BN Book Excerpt: I Almost Died by Emonena Abenabe

Let’s talk about my bad days. Don’t you think I sometimes cried during my recovery? I cried. I couldn’t understand why I had stroke. I cried after my friends left my Uncle’s place. They couldn’t understand what I was saying because of the aphasia that came with the stroke. I didn’t cry because I was depressed. No. Actually, depression did not stay with me for one day. But, I cried to relieve myself because I knew I was going to come out of it one day.

In 2017, around September, I found out that my mum was down with chronic kidney disease. “I’m still struggling with my recovery and now this,” I called my friend-turned family and cried to her. I didn’t know why all those things were happening. It’s like when they people say bad things happen to good people. I may have understood why stroke attacked me, but this really made a statement. I’m the only child of my mother and my dad is late.

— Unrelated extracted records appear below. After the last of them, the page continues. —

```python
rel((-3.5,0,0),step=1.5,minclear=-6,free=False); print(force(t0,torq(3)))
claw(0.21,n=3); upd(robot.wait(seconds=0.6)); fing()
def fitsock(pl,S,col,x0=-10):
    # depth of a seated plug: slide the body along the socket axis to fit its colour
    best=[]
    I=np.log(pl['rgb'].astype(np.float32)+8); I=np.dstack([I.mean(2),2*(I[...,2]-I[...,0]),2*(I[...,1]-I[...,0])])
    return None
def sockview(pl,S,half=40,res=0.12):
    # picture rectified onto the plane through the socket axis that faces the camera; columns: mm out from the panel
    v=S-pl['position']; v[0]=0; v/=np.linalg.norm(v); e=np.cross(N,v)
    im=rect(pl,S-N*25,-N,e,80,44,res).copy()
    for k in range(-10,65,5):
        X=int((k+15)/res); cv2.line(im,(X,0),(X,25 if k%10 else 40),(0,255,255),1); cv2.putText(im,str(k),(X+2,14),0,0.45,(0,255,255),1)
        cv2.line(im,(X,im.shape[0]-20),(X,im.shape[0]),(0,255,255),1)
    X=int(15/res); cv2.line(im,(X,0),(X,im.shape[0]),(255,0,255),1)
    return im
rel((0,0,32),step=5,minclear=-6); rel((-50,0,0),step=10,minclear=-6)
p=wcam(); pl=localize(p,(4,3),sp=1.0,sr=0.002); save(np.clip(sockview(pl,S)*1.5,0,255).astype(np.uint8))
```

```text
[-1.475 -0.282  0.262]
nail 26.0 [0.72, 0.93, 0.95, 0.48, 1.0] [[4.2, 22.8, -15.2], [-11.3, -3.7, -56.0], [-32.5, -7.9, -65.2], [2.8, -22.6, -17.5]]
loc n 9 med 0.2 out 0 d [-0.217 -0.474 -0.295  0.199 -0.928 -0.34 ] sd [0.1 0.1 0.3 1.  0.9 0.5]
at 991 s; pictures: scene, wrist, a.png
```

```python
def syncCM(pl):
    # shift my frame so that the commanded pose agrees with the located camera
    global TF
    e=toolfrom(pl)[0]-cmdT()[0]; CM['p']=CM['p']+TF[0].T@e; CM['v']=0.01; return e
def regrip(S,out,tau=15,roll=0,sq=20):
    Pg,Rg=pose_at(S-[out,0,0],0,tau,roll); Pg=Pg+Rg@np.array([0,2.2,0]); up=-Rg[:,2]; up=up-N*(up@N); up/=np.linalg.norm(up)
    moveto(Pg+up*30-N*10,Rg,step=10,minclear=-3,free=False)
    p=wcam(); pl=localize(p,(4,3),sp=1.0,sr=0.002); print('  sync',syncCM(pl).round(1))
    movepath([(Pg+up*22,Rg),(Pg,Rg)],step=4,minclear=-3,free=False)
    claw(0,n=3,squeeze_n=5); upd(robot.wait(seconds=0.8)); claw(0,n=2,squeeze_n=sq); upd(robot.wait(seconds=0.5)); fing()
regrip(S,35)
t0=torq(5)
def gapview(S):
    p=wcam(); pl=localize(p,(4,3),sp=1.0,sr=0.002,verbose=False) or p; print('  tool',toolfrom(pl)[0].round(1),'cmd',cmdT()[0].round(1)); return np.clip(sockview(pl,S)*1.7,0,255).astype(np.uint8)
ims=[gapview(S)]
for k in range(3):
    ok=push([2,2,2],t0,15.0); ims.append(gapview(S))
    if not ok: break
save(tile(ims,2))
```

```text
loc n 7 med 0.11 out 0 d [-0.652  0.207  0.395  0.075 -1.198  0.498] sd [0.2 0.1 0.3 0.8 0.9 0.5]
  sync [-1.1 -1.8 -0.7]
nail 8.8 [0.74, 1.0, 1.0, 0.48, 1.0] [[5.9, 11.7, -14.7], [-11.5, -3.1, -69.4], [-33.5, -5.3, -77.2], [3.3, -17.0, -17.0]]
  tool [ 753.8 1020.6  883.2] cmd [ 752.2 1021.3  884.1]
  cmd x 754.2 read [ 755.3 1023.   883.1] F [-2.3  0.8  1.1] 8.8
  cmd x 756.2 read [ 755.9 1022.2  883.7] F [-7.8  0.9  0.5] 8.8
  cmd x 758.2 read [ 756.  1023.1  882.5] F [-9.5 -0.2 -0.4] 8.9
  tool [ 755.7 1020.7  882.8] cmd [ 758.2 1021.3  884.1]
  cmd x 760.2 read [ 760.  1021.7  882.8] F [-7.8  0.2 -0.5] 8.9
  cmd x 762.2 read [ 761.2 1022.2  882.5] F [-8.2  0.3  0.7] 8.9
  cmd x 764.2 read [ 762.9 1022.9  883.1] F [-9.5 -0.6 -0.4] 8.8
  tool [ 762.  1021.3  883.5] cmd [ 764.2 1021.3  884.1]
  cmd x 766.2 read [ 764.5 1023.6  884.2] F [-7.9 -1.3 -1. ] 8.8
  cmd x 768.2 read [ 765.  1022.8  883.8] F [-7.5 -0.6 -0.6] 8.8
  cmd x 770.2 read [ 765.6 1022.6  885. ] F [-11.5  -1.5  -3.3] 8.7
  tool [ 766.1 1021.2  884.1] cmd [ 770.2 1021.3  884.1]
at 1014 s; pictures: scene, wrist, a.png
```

The struggle to be happy or sad began with my mum’s chronic kidney diseases. Sometimes, she would call me, or someone would call me to come home because she thought she was dying, but it never happened. There was a time water gathered somewhere on her right leg after she had an injury. We took her to the hospital, and the doctor said the injury was infected, and they cut off a huge chunk of her leg. I came to the hospital, and when I saw the picture of how her leg was cut, I almost cried. The next day, while the doctor was attending to her wound, I took a picture of the infected leg. I was seeing life in reality, no longer in pictures. Another money problem, coupled with her dialysis issue (the medical process of removing some of a person’s blood, cleaning it, and then returning it to the person’s body). I always wondered why my blood pressure didn’t get high during those times. It was painful, knowing I couldn’t take away her pain. Sometimes we didn’t have money for her dialysis, and when she was in so much pain, she cried, asking for death. Sometimes, I would cry to God, especially when we didn’t have money for her dialysis, but I thought about it this way, “Crying will not solve the problem, neither worrying, nor fear. These three things are just agents of sadness, and if I dwell in them for long, they overcome everything. It might even lead to early death and what will happen to my mum?” I remembered what the Bible says about sad situations in Romans 8:28 “And we know that all things work together for good to them that love God, to them who are called according to his purpose.”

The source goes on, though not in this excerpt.